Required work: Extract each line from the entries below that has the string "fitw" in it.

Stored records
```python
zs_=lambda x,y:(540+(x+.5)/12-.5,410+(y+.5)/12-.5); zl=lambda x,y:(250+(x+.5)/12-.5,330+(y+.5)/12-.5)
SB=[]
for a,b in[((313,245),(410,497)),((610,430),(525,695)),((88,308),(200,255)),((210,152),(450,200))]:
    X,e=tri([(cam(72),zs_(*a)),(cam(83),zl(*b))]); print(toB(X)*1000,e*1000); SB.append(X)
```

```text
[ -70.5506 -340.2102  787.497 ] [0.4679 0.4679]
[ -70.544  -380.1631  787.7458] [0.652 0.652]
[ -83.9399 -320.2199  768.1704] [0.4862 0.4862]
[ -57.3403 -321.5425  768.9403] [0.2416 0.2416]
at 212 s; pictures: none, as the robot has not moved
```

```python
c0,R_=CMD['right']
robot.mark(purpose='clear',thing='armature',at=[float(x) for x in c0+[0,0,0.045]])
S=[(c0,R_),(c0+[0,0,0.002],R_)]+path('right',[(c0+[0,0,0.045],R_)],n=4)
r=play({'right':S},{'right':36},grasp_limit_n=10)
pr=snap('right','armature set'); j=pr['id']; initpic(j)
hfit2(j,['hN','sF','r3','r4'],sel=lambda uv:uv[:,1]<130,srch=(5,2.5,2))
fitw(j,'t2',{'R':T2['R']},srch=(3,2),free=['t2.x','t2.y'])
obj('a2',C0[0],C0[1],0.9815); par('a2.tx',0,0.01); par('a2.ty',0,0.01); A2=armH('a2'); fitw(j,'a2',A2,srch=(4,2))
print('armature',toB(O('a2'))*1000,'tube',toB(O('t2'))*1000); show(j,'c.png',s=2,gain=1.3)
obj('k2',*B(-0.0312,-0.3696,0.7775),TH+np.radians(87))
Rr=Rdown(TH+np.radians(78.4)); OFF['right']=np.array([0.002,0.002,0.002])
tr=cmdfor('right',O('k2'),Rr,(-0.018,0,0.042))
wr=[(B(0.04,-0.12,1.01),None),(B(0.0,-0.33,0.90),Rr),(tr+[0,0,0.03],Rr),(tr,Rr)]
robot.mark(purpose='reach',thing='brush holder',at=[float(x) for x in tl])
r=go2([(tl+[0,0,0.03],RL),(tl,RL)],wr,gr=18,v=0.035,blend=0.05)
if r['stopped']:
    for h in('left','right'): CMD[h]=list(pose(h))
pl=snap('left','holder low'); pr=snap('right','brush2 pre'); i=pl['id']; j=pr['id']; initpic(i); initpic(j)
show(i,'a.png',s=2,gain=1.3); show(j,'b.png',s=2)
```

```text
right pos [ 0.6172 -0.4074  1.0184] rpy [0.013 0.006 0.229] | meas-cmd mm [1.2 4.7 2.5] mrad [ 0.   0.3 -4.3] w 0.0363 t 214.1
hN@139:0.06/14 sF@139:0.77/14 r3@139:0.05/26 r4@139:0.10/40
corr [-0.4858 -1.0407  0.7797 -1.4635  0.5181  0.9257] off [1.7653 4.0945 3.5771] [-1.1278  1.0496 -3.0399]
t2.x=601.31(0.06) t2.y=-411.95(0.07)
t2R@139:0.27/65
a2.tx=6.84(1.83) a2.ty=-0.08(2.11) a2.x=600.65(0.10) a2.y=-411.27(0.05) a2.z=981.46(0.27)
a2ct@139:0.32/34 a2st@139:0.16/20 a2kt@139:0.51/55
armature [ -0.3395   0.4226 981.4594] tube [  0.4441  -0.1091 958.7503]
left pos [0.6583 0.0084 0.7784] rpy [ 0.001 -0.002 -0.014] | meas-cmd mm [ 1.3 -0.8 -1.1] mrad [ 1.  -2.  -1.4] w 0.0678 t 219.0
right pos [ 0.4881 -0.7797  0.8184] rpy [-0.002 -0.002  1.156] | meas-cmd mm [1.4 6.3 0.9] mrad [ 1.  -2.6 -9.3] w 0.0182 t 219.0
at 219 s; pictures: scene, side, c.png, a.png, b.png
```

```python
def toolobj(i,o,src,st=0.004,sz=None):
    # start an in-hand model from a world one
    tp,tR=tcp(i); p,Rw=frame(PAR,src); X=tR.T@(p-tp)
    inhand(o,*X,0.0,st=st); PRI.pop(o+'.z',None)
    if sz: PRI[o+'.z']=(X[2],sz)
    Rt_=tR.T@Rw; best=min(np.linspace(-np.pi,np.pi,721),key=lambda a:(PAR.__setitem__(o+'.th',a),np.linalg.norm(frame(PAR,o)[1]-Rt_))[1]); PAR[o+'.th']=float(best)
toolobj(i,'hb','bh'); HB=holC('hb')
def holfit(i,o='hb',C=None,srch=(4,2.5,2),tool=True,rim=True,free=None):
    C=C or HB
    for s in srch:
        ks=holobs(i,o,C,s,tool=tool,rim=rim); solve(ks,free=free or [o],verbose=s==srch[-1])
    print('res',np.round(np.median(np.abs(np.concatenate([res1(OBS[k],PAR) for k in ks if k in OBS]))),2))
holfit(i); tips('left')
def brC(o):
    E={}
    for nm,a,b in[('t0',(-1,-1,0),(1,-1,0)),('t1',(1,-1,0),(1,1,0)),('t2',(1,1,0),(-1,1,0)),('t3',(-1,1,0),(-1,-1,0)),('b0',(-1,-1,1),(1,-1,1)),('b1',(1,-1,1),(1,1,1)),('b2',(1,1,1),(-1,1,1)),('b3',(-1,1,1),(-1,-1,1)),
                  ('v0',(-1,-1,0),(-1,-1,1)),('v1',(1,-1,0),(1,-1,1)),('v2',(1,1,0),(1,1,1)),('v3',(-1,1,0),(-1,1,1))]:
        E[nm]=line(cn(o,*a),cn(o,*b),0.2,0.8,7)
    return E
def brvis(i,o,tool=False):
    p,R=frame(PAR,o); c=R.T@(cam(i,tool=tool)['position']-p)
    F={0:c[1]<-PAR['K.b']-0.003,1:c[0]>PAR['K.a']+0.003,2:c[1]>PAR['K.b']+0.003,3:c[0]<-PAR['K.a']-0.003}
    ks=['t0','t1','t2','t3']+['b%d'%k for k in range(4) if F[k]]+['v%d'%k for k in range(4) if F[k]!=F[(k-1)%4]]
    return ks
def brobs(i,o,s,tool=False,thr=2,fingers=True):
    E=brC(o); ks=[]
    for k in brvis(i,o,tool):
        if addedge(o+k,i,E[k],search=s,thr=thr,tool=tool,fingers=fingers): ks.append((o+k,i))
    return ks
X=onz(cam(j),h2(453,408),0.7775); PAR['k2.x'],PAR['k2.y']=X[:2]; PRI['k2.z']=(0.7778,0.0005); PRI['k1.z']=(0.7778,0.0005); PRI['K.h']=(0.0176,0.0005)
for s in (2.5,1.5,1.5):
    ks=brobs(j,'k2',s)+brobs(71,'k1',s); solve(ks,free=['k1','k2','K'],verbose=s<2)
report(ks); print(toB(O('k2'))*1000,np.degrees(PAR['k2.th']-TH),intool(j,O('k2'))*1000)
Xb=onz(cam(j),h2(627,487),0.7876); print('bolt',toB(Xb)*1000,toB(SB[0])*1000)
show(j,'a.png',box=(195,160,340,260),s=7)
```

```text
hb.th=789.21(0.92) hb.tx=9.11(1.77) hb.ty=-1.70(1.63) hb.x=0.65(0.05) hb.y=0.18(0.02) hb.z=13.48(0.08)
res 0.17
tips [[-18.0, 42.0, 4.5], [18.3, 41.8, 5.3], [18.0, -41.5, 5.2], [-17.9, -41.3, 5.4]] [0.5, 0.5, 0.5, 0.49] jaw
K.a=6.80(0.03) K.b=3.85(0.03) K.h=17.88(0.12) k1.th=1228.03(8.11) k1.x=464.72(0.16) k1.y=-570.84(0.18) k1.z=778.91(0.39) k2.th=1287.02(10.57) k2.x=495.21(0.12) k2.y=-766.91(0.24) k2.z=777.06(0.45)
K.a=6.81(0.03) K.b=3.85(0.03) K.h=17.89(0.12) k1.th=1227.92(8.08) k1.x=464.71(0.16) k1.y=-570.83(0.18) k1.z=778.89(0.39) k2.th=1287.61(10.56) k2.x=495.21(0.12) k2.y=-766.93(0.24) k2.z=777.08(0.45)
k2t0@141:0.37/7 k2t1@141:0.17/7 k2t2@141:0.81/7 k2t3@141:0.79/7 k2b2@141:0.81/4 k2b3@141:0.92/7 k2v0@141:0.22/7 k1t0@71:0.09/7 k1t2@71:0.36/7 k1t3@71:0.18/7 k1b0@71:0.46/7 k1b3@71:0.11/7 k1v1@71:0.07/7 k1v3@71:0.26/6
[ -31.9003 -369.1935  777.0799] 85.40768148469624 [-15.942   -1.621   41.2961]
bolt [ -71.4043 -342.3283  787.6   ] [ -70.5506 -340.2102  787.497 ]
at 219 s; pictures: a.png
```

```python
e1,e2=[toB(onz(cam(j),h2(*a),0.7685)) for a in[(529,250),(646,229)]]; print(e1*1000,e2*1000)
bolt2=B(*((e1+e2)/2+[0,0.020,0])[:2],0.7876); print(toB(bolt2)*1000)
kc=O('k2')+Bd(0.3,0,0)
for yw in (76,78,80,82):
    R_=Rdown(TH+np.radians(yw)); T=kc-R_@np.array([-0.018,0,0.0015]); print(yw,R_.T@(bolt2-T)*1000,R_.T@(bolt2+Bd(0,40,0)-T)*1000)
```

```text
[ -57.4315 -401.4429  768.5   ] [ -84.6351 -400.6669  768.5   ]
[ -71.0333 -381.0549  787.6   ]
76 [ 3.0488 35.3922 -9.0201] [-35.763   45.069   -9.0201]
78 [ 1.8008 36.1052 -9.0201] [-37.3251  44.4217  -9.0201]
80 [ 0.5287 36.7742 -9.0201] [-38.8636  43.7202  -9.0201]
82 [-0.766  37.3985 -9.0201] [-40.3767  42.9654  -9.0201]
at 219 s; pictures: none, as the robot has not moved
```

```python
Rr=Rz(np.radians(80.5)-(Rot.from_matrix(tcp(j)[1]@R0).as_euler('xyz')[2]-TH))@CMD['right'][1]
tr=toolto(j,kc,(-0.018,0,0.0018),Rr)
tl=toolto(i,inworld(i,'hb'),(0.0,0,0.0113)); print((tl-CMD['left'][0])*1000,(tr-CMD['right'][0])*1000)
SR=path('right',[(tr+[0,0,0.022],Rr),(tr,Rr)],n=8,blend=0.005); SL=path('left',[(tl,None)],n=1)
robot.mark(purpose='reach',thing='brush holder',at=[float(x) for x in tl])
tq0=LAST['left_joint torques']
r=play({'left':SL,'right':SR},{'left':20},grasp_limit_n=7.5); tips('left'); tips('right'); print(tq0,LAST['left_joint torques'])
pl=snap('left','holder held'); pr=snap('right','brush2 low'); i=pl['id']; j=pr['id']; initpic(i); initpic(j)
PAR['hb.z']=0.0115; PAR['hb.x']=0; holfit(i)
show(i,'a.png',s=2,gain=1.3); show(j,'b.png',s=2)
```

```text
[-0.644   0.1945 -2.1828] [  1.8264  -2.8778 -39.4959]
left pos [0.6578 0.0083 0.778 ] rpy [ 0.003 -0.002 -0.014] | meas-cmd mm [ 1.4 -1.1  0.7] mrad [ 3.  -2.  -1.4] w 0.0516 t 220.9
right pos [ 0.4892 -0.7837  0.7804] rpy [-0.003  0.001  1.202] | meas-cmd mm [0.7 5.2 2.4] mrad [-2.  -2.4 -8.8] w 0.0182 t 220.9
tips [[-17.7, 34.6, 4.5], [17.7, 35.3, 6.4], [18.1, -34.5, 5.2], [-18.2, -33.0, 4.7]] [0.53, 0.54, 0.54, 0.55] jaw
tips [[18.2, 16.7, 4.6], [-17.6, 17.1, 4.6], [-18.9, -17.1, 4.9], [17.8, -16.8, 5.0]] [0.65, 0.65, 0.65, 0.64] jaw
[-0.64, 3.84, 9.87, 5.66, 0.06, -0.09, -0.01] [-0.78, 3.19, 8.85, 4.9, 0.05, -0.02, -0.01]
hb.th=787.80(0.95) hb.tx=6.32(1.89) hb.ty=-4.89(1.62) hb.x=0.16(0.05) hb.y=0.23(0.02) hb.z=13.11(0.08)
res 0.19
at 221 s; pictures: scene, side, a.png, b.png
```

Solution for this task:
fitw(j,'t2',{'R':T2['R']},srch=(3,2),free=['t2.x','t2.y'])
obj('a2',C0[0],C0[1],0.9815); par('a2.tx',0,0.01); par('a2.ty',0,0.01); A2=armH('a2'); fitw(j,'a2',A2,srch=(4,2))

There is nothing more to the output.